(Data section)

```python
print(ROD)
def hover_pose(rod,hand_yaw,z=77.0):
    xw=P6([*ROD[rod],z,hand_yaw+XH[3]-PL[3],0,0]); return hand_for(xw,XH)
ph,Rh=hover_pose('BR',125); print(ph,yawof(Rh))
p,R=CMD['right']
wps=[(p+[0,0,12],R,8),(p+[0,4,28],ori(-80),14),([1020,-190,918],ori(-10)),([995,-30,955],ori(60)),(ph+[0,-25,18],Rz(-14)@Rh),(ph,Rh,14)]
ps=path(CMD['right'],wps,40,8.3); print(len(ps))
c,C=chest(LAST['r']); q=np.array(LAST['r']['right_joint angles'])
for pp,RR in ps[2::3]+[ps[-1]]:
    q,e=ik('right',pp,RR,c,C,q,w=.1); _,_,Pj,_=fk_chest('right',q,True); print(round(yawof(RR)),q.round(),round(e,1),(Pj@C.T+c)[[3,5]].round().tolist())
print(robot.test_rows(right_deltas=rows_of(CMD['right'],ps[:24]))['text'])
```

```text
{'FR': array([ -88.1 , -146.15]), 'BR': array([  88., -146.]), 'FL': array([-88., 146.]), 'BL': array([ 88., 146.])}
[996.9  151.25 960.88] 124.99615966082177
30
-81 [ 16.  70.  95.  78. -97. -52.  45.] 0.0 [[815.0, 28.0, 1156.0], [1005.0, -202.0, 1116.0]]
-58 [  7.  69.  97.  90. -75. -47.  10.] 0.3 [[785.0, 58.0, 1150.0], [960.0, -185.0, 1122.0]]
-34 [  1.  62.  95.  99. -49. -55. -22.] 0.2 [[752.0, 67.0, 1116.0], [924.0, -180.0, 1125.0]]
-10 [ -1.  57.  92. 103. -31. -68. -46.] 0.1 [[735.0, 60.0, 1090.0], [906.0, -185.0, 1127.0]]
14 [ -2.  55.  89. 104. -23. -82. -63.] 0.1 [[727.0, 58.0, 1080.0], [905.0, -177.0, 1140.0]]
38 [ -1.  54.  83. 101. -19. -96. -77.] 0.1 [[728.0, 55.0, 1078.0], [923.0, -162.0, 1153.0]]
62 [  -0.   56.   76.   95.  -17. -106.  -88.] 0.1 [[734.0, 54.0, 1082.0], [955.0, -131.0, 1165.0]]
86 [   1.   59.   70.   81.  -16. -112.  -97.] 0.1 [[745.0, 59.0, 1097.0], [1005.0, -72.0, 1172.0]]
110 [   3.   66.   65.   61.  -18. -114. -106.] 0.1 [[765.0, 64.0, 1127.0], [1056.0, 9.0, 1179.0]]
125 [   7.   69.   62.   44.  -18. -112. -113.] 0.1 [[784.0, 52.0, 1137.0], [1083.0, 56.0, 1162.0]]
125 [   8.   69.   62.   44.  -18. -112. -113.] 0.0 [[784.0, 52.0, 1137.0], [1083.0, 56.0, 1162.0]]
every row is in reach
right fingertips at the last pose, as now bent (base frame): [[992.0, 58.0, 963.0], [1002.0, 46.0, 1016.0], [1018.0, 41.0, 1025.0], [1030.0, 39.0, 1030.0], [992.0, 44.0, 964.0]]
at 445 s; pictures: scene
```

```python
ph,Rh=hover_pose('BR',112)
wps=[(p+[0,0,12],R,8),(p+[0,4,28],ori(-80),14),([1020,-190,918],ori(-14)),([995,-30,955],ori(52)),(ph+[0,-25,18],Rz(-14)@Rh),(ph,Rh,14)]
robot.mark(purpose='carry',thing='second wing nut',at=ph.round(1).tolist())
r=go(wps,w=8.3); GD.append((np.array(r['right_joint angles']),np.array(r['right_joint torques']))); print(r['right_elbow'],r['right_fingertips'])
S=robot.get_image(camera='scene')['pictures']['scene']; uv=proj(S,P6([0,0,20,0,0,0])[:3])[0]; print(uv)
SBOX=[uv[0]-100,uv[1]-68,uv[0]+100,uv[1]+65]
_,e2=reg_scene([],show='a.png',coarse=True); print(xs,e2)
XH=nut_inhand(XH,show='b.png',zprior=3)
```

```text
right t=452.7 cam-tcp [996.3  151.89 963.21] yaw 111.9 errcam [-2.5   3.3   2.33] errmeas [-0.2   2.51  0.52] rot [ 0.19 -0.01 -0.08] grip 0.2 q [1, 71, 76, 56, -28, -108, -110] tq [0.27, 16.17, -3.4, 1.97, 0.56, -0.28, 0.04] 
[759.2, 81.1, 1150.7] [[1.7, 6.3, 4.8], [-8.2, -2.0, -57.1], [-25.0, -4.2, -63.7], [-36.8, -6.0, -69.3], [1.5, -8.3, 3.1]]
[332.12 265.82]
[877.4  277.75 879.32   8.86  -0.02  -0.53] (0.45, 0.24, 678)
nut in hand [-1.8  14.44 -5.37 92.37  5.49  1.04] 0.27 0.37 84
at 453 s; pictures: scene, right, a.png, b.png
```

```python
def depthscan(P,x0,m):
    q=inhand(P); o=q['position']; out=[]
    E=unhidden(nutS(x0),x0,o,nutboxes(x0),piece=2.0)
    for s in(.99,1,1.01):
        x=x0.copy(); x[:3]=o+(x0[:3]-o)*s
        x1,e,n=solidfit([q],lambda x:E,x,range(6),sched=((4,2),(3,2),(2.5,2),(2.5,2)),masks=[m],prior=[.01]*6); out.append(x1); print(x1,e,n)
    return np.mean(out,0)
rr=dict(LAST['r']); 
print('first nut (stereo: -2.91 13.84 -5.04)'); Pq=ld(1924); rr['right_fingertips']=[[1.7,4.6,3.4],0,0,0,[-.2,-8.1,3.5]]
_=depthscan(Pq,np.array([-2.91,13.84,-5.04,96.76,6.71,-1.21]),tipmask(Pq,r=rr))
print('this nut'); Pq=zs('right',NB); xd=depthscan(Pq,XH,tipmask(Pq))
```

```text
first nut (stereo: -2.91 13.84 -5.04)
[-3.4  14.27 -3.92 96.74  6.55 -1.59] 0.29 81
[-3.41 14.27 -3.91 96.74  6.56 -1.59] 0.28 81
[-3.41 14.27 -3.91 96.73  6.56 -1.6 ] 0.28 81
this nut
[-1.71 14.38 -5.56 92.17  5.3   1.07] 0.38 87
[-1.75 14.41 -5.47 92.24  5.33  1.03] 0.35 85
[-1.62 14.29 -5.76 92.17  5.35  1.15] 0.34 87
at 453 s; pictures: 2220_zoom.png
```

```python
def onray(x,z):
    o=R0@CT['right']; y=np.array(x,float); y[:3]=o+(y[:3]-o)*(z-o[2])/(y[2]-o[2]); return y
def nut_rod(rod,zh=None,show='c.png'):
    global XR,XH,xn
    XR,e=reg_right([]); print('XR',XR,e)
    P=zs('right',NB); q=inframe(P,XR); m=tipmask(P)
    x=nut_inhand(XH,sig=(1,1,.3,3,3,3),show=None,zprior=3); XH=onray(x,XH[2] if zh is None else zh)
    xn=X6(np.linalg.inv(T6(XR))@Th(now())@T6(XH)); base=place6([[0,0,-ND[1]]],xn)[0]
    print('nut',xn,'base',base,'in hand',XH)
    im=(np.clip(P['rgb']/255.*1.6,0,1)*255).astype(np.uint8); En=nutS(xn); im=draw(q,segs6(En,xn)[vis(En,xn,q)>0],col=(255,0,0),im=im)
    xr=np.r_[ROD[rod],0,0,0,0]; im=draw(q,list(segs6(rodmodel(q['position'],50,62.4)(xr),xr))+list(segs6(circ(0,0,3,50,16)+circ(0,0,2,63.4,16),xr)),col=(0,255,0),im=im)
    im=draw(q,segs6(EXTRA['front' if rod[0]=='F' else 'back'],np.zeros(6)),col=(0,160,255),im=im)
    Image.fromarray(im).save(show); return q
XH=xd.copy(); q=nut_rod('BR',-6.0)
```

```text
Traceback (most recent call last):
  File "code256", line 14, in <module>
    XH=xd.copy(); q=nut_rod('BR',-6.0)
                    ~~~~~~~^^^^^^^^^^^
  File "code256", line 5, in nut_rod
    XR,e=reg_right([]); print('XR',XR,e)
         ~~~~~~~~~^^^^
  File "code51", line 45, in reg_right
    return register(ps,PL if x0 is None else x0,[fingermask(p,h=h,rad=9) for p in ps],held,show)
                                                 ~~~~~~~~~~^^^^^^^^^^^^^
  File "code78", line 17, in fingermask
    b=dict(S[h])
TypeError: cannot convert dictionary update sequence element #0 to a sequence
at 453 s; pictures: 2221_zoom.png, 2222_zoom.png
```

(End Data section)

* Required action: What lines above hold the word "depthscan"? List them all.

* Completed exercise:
def depthscan(P,x0,m):
_=depthscan(Pq,np.array([-2.91,13.84,-5.04,96.76,6.71,-1.21]),tipmask(Pq,r=rr))
print('this nut'); Pq=zs('right',NB); xd=depthscan(Pq,XH,tipmask(Pq))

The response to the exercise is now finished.